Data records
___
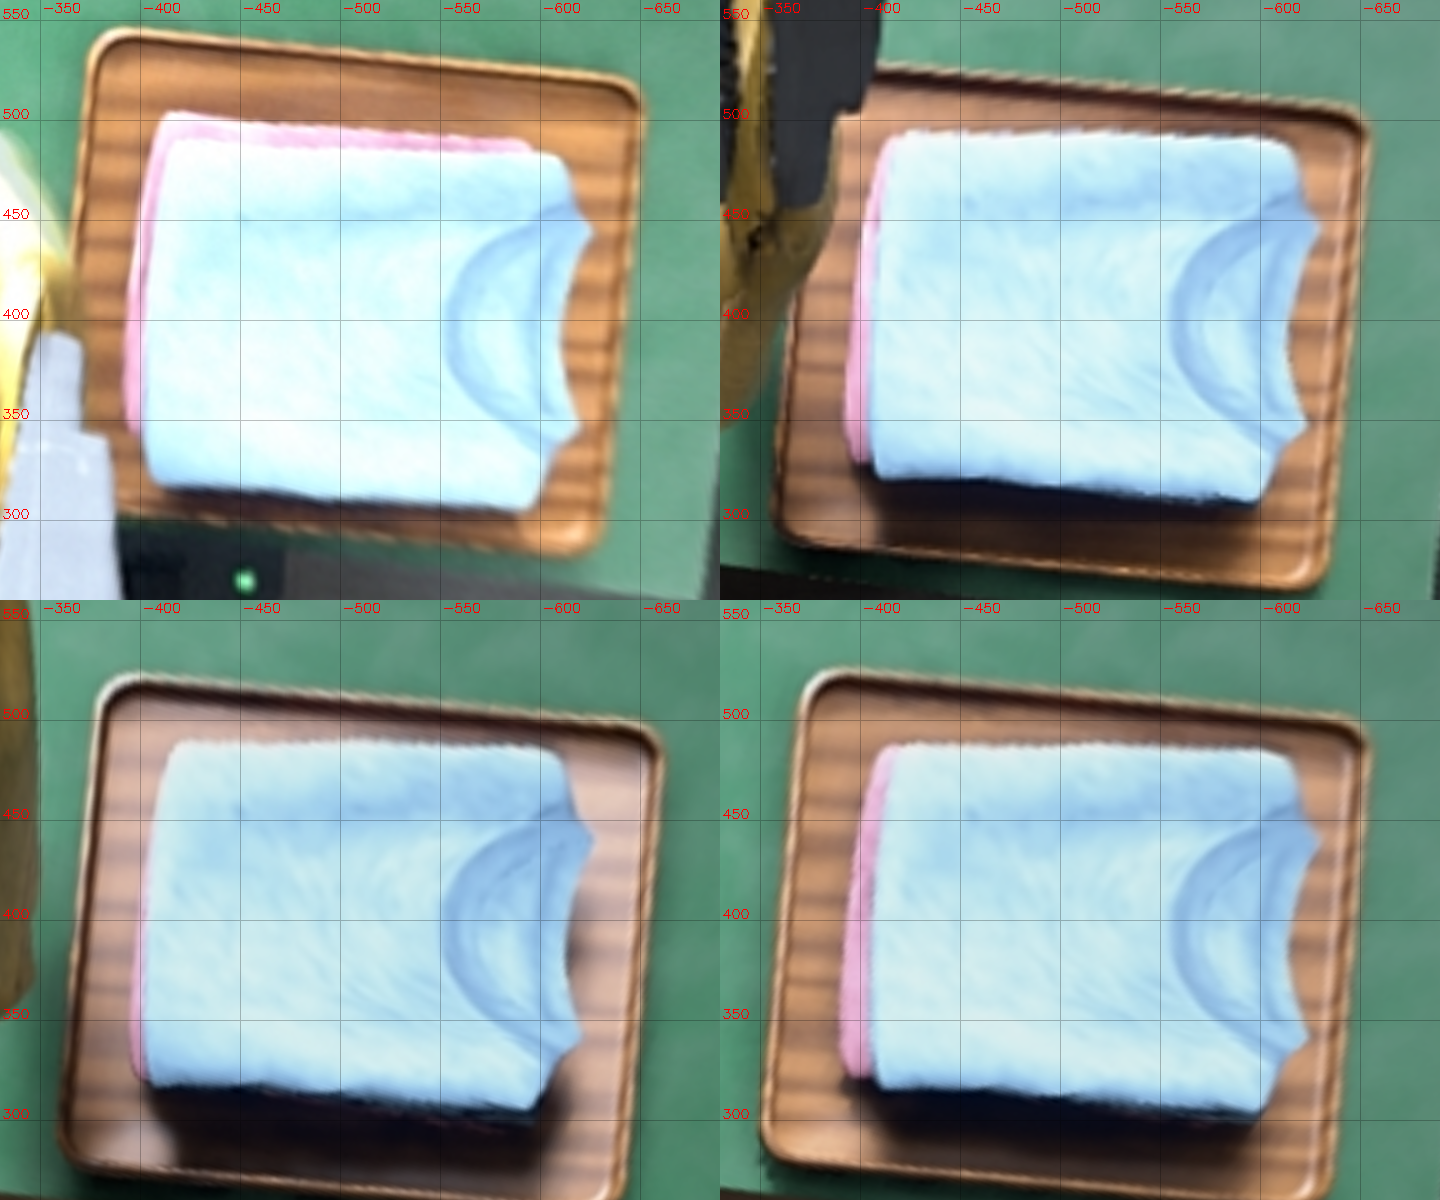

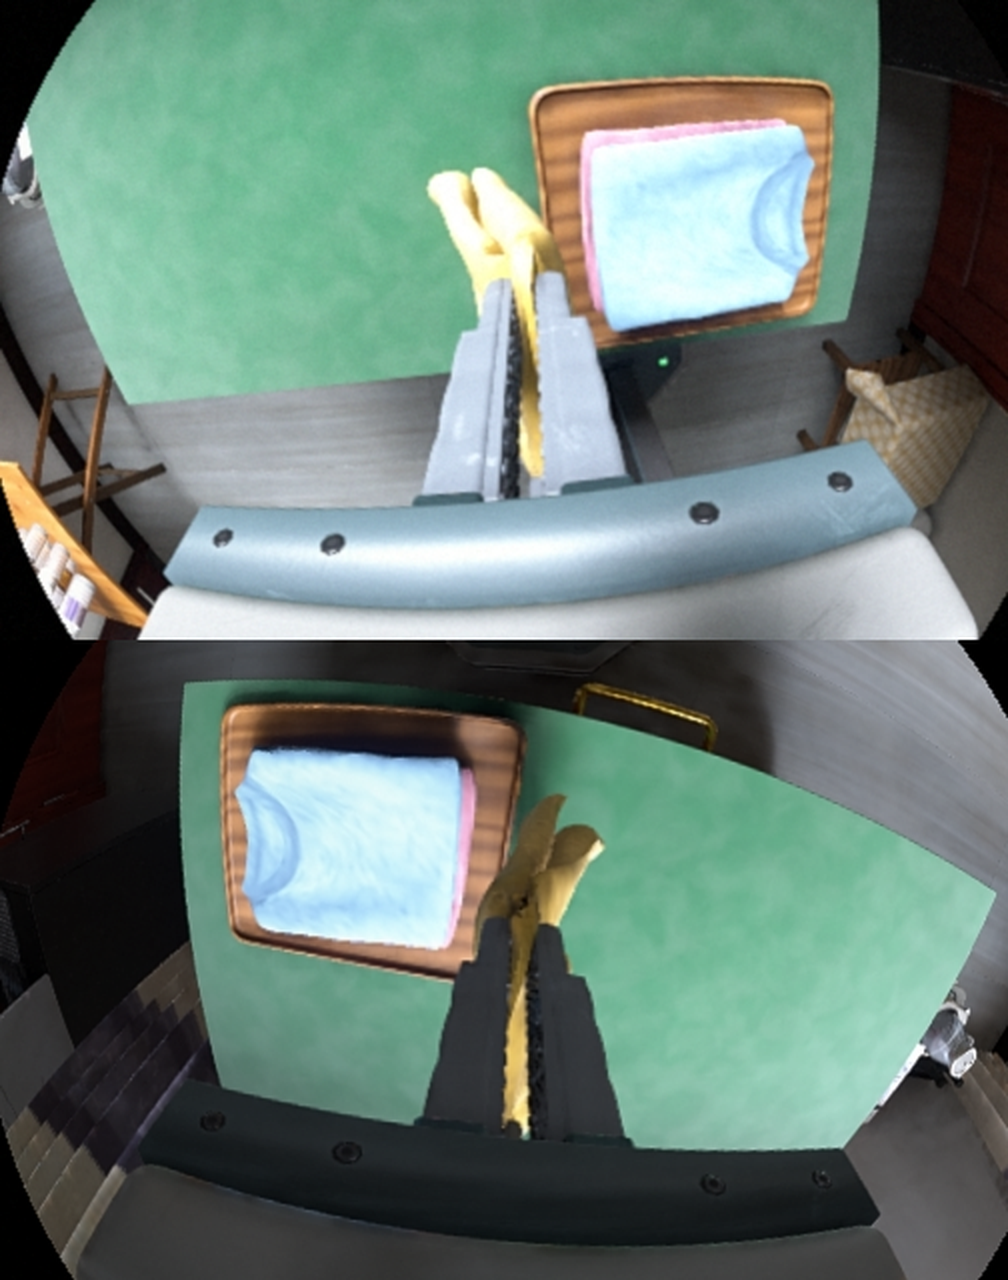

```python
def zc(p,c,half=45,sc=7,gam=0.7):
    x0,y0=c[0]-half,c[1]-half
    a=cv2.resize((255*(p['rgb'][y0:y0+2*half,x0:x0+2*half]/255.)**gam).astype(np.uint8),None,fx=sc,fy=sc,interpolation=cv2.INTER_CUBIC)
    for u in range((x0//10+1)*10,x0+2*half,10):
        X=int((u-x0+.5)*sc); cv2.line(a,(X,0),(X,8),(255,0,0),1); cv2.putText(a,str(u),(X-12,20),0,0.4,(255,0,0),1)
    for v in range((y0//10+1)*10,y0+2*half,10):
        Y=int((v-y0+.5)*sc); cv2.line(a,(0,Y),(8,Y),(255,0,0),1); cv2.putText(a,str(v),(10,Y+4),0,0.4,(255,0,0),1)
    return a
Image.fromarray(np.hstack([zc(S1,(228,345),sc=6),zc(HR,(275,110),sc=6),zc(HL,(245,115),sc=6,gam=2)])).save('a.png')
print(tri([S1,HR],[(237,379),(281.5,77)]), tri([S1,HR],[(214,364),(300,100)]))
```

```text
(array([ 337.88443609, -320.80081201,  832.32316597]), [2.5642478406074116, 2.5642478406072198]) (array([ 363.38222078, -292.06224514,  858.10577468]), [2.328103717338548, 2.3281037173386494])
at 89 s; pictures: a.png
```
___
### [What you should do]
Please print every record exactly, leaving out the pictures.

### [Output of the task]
```python
def zc(p,c,half=45,sc=7,gam=0.7):
    x0,y0=c[0]-half,c[1]-half
    a=cv2.resize((255*(p['rgb'][y0:y0+2*half,x0:x0+2*half]/255.)**gam).astype(np.uint8),None,fx=sc,fy=sc,interpolation=cv2.INTER_CUBIC)
    for u in range((x0//10+1)*10,x0+2*half,10):
        X=int((u-x0+.5)*sc); cv2.line(a,(X,0),(X,8),(255,0,0),1); cv2.putText(a,str(u),(X-12,20),0,0.4,(255,0,0),1)
    for v in range((y0//10+1)*10,y0+2*half,10):
        Y=int((v-y0+.5)*sc); cv2.line(a,(0,Y),(8,Y),(255,0,0),1); cv2.putText(a,str(v),(10,Y+4),0,0.4,(255,0,0),1)
    return a
Image.fromarray(np.hstack([zc(S1,(228,345),sc=6),zc(HR,(275,110),sc=6),zc(HL,(245,115),sc=6,gam=2)])).save('a.png')
print(tri([S1,HR],[(237,379),(281.5,77)]), tri([S1,HR],[(214,364),(300,100)]))
```

```text
(array([ 337.88443609, -320.80081201,  832.32316597]), [2.5642478406074116, 2.5642478406072198]) (array([ 363.38222078, -292.06224514,  858.10577468]), [2.328103717338548, 2.3281037173386494])
at 89 s; pictures: a.png
```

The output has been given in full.